Friday, May 27, 2011

Just my (non) Luck!

So I was all set to do the Warrior Dash, what happens? I bust my knee....two weeks before I'm supposed to do this awesome race I kept telling everyone about, that I prepared for for 5 months. Fuck!

Next, I finally go see the orthodontist, what does he tell me? I need to possibly have jaw surgery, my mouth is completely awful, it may cost up to $9,000 and the implant, is iffy. Might have to remove a tooth to put in a fake tooth or move a tooth that might require a root canal. WTF?

Not the worst of it: new employee, who in all the world does it happen to be? Someone I never liked in my old grad program who is a passive agressive yuk. Maybe she has changed but I dreaded this day since M told me.

I am starting to culminate all feelings about the disappointment in A. I realize once he does turn his life around, what is left is a legacy of hurt and let down to whom? Me? almost 7 years of letting me down when a relationship should be about helping the other up. But what did I do? I sat there and let it happen. I did nothing to change my situation. When I thought I could break out on my own, I chose being with someone for the wrong reasons rather than being alone for the right ones (apologies to John Hughes, I stole from ya big time there).
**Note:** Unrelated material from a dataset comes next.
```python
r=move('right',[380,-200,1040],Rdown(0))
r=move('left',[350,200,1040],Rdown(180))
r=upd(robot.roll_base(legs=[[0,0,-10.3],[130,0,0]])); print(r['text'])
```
So now where am I? Let's sum up: busted knee, crooked mouth, financial precipice because I stuck around and a work situation about to go really sour. If I look at this all negatively, this is where I am. If I look at it positively? I can only think that my knee will get better, it will take a while but somewhere down the line my teeth and jaw will be perfect and I am strong enough to put up with K and all her stupid passive agressive nonesense if she so happens to wield it now. But as for me and A? For a while I've been pretty upset, just letting it go and drag on. Just like he did ; with no action taken. And so I can only be dragged on some more I guess because I won't go, I won't pick myself up and start over. Is the fight in me gone? Am I too scared? The world could be my oyster and I could head back to NYC. Back to my roots.